= Gerhard Weissenbacher =

Austrian painter and art historian

Gerhard Weissenbacher (born 1941 in Vienna) is an Austrian painter and art educator and the author of a two-volume Standardwerk on the architectural history of the Vienna district of Hietzing.

== Life ==
After graduating from the Bundesrealgymnasium Wien XV in 1961, Weissenbacher studied from 1961 until 1966 at the Academy of Fine Arts Vienna under the professors Josef Dobrowsky, Herbert Boeckl and Max Weiler; at the same time he studied art history and history at the University of Vienna. In 1966, he passed the teacher's examination for art education and history and obtained his diploma as an academic painter. From 1966 to 2001, Weissenbacher worked as an AHS teacher and spent an extended period in West Africa (Liberia). He also lived in Paris between 1978 and 1979. In 1982, Weissenbacher began his many years of research on the architectural development of Vienna's 13th district, which resulted in the publication of the two volumes In Hietzing gebaut.
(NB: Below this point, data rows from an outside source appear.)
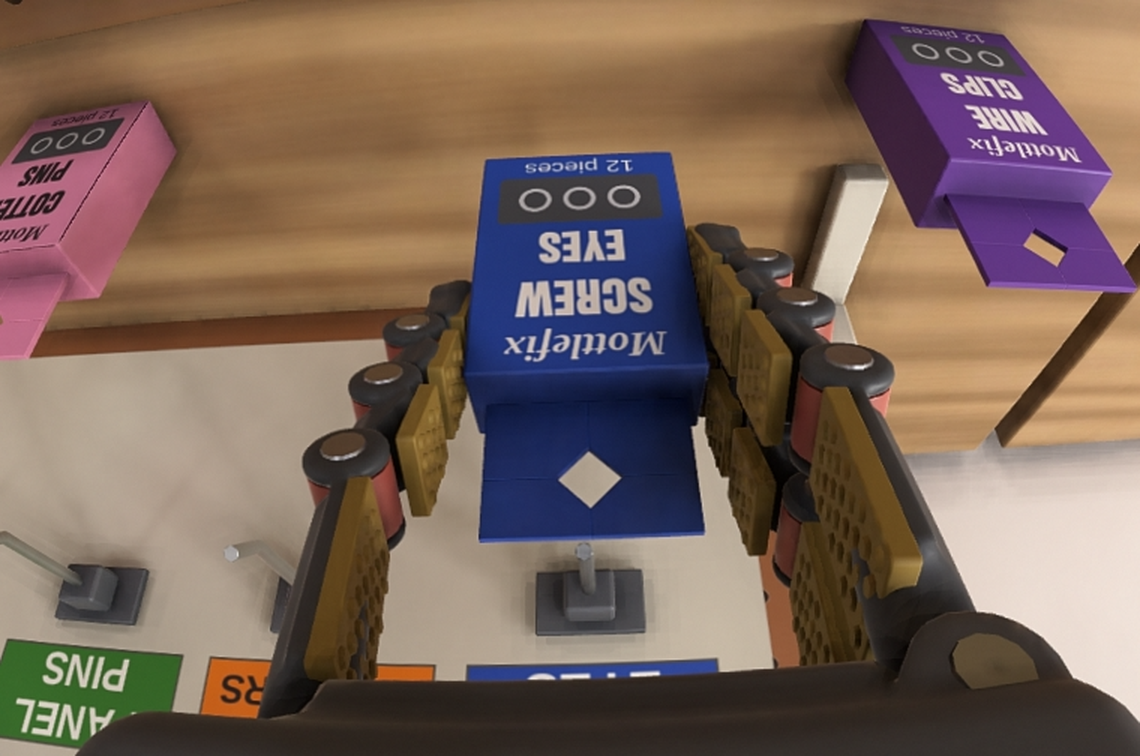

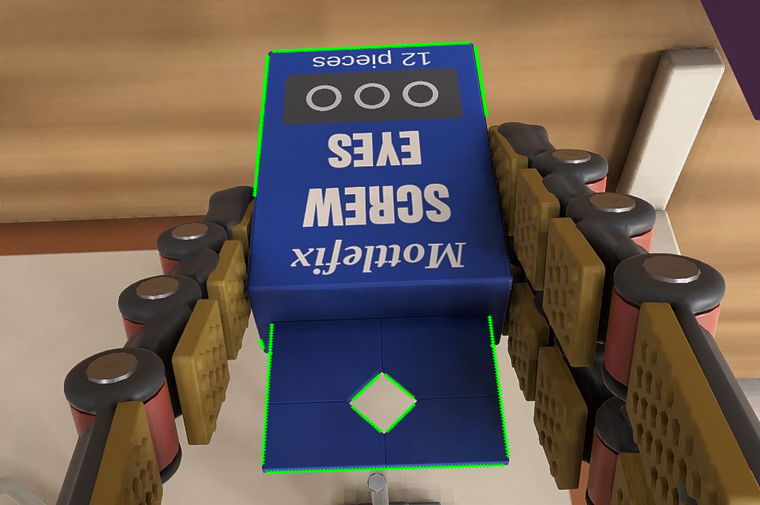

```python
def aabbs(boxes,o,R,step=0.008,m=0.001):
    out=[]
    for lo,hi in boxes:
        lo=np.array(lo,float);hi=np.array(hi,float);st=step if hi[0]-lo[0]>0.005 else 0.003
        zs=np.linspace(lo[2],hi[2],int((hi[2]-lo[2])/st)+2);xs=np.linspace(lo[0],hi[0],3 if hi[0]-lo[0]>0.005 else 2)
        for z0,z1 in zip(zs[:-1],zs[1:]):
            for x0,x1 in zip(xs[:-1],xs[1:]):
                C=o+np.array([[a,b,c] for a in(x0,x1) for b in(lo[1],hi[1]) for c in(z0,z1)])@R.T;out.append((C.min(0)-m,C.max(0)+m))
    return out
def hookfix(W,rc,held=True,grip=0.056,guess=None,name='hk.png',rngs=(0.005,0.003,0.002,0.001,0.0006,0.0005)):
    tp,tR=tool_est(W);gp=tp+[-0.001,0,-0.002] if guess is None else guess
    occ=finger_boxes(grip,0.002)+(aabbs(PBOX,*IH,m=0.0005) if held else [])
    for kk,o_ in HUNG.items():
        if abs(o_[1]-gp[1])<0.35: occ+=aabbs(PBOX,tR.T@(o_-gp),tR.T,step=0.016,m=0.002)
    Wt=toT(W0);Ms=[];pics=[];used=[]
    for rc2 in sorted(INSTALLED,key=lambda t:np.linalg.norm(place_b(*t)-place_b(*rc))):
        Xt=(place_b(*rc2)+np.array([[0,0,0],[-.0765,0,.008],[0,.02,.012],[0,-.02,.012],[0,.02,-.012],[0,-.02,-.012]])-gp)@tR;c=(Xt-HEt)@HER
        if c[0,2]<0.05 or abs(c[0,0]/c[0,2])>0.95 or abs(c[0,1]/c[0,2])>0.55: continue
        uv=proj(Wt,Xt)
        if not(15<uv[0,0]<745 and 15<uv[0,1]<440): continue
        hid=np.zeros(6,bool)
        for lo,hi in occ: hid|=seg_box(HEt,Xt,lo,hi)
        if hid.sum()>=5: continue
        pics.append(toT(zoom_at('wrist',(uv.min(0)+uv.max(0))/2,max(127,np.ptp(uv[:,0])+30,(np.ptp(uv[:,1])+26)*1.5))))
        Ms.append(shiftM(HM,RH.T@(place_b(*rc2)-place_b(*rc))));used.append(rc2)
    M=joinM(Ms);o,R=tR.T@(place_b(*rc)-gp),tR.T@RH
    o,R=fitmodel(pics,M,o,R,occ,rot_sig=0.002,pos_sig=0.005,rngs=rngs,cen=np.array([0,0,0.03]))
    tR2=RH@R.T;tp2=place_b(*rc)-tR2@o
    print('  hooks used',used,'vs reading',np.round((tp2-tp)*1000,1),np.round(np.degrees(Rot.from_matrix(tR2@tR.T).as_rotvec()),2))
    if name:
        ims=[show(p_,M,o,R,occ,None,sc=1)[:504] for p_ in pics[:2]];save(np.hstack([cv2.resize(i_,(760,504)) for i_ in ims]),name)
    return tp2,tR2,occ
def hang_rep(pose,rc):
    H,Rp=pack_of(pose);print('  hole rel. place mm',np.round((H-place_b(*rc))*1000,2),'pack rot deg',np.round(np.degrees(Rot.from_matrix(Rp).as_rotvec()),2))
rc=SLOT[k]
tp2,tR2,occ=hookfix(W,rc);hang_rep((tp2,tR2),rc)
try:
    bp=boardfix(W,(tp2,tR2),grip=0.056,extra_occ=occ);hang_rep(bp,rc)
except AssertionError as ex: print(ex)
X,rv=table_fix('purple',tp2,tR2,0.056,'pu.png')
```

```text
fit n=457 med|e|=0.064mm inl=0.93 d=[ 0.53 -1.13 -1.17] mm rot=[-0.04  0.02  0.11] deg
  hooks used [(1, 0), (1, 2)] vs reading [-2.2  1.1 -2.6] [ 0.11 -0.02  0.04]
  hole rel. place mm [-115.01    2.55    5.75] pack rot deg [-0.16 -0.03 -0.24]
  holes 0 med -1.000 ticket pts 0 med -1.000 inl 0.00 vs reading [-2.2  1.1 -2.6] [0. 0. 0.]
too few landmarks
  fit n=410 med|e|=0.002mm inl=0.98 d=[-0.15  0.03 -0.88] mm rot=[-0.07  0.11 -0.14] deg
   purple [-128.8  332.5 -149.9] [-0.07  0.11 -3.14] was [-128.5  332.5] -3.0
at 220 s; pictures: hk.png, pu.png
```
Geschichte und Architektur eines Wiener Gemeindebezirkes.

In 2002, he received the 1952 Decoration of Honour for Services to the Republic of Austria.

Artistic works by Weissenbacher are in the possession of the Albertina, the Federal Ministry of Education, Science and Culture, the Lower Austrian Government, the State Gallery of the Principality of Liechtenstein and private collections.